乳がんになる割合は、胃がんや大腸がんのように年齢が高まるとともに増えるがんとは異なり、30代から増加し、40~50代という比較的若い世代が最も多く発症します(※1)。近年、晩婚・晩産化の背景もあり、30代後半の出産希望時期が、乳がん発症時期と重なるケースもあるのです。そのため若い時から関心を持つことが大切です。

 

■ 気になる予防方法

乳がんの予防について、今年、世界中の女性から注目を集めたのが、ハリウッド女優アンジェリーナ・ジョリーが受けた予防的乳房切除手術。母親を56歳の若さで亡くしている彼女は、遺伝子検査で乳がんのリスクを高める遺伝子の変異が見つかったため、発症前ながら予防措置として両乳房を切除し、再建手術を受けたのです。
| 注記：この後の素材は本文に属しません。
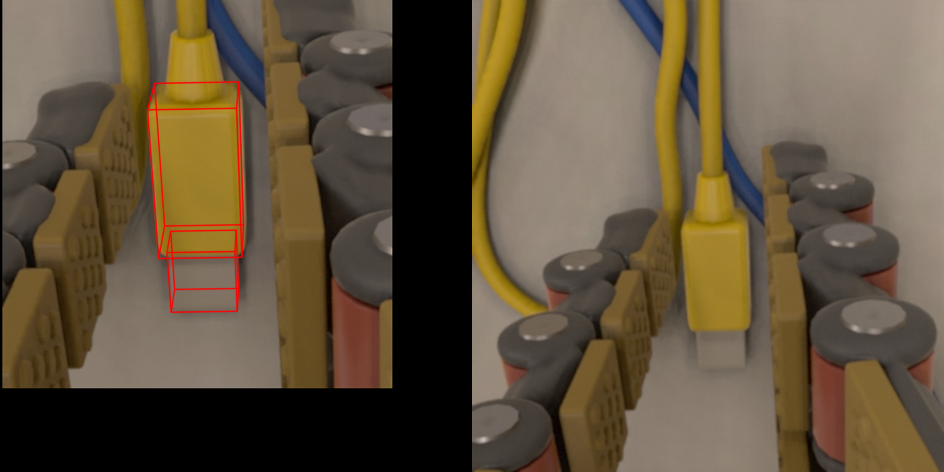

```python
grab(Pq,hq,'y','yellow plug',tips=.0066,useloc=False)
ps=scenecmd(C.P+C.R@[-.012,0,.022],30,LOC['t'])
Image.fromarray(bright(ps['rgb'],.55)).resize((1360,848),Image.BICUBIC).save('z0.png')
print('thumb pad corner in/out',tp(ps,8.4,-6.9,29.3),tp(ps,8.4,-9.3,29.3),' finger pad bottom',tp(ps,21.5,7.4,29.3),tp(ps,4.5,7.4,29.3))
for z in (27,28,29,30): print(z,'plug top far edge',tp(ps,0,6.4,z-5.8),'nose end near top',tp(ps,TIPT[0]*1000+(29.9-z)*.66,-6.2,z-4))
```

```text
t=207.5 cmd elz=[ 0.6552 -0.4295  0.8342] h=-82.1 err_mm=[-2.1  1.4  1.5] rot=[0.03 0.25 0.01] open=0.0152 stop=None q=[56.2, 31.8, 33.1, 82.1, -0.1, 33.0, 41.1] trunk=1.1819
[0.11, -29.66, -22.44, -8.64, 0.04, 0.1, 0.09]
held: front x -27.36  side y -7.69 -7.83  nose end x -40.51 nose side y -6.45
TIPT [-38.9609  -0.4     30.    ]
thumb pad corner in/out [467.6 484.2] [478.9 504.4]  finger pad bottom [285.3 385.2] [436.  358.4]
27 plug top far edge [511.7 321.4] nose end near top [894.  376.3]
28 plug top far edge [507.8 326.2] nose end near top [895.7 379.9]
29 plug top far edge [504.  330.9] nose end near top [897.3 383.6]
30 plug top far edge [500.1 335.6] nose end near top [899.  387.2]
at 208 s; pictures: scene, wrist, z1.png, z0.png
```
彼女のこの行動で、こうした予防法を知った方も多いのではないでしょうか?10年以上の歴史を持つアメリカと違い、実は日本ではまだまだ症例が少ないようです。さらに経済的な負担も相当なネックで、再建手術まで含めるとかかる費用は500万円以上とも言われています。現段階ではとても気軽にできるものではなさそうです。

 

■ 乳がん検診を受けよう

となると、一番身近な方法は、乳がん検診でしょう。まだ乳腺の厚みがある30代は、年1回の視触診と超音波を組み合わせた検診がベスト。マンモグラフィ(レントゲン)検査は必要に応じて取り入れてみましょう。ただ、この検査は少し被爆するため、妊娠中の方は受けられません。何かと受診を躊躇しがちな妊活中の方も、積極的に受けたいところ。生理後から排卵前の期間で受けてみてはいかがでしょうか。筆者も、毎年このタイミングで受けています。不妊治療中の方で被爆が心配でしたら、まずは主治医に相談してみましょう。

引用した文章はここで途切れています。